I made these bagels with King Arthur bread flour, and I hate to say it, but I think I’ll be forking over the premium price for this in the future. The dough ball came out of my mixer so smooth with such beautiful gluten structure, I had to call the Mr. over to look at it. Needless to say he was a little puzzled about what was so exciting about a ball of dough. It’s ok,  not everyone is as excited about gluten formation as I am.

Here’s a handy trick when making bread of any type. To tell if your dough has risen enough, gently poke it with your finger. If the indentation fills back up, let it keep rising. If the indent stays, you’re ready to go onto the next step of the recipe.

These bagels were worth buying name brand flour and a strange ingredient called barley malt syrup. It looks vaguely like molasses and I found it at Whole Foods in the baking isle.

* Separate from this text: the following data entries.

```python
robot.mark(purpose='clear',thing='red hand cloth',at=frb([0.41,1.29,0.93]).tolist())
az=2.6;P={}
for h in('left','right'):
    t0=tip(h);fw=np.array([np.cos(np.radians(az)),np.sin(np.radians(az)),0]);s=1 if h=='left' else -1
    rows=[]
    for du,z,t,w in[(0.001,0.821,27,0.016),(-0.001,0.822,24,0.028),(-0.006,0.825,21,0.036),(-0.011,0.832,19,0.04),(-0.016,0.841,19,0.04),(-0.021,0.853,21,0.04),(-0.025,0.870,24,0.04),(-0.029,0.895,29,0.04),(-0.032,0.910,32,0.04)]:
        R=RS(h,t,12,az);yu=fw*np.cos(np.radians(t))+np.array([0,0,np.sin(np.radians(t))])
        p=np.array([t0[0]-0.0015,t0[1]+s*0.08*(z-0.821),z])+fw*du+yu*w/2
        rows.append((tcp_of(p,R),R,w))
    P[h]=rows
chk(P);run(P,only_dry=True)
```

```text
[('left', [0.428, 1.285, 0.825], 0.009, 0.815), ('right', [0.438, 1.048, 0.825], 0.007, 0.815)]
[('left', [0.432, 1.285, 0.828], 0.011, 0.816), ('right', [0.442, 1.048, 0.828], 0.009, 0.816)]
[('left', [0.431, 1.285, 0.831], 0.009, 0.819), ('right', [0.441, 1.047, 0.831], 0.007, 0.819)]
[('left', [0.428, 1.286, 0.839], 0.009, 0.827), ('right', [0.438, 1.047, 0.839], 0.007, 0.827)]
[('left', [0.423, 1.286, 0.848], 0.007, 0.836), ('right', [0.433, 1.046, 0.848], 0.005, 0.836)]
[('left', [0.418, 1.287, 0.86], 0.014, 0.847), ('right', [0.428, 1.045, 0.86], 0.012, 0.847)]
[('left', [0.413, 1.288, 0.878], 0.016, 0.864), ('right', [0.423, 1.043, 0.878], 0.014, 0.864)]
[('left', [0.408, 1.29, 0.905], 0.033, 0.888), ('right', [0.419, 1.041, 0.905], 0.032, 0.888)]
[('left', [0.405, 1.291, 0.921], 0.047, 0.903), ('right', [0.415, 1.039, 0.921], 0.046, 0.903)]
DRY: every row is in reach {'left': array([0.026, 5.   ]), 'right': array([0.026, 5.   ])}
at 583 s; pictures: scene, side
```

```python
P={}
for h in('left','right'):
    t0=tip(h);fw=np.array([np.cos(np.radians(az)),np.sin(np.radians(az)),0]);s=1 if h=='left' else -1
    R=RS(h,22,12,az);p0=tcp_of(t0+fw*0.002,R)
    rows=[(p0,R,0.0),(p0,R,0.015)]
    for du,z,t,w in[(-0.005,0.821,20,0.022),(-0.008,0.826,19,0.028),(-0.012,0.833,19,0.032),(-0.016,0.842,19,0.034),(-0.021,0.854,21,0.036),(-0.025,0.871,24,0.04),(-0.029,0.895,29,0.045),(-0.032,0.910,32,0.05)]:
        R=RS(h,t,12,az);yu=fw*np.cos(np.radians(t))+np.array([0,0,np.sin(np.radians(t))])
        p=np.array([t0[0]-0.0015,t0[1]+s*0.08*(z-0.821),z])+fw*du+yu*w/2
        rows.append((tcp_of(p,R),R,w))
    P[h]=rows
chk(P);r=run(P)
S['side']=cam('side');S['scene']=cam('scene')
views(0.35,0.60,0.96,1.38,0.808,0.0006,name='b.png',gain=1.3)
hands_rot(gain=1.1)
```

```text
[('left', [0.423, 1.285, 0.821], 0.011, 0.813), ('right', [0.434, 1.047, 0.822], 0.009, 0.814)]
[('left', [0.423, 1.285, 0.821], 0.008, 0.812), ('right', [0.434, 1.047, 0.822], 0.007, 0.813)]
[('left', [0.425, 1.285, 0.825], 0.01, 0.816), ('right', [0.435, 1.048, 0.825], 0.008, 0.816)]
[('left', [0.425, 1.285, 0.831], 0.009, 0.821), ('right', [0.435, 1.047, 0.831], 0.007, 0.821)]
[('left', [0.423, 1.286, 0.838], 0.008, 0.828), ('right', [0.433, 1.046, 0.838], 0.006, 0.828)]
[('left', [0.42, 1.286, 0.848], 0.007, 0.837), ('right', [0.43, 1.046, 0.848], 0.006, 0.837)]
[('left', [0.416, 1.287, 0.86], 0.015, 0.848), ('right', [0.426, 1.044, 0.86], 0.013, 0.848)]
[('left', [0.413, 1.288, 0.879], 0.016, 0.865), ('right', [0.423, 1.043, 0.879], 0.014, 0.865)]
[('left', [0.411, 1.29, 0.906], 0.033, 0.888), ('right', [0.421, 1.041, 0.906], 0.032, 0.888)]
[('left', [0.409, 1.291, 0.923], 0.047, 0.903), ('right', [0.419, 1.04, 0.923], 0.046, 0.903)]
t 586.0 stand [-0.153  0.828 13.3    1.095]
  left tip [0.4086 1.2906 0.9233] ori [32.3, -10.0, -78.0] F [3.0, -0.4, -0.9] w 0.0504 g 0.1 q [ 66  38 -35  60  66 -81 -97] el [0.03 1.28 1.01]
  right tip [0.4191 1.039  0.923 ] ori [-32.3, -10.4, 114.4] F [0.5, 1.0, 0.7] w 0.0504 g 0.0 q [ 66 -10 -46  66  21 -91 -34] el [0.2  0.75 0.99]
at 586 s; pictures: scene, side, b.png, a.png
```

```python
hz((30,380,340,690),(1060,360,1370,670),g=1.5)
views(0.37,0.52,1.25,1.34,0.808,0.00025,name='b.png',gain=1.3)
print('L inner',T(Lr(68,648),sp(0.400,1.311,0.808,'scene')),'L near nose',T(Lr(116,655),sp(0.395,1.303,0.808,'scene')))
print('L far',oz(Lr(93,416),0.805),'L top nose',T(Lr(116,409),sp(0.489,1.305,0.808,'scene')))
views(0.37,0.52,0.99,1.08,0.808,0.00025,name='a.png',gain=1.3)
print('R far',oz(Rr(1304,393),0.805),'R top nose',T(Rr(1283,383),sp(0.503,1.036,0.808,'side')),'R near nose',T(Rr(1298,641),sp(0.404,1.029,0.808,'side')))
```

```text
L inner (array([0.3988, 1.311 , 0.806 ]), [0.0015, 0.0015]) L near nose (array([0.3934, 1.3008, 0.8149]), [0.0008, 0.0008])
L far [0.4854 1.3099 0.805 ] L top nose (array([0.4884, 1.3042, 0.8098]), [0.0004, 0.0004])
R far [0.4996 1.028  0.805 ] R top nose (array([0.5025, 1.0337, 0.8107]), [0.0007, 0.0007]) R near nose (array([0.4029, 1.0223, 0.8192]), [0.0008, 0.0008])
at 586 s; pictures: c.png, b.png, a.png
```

I’m not sure which one of the steps throughout four risings, boiling, glazing, and baking gave them their flavor, but they really taste like authentic bagels. I hardly knew how much I loved bagels until I had this one.

There might be a lot of this in my future. Fortunately, I’ve found that this book offers very reasonably sized quantities. I made the half recipe of these because the full volume might have burnt out the motor of my mixer, and I couldn’t live with myself if I killed my beautiful pink mixer for a bagel. The half recipe gave me a very reasonable 5 bagels.  Enough to make them worth making, but not so many that they turn into hockey pucks before they can get eaten. In the future, I might make them twice and then wrap them and freeze them for later.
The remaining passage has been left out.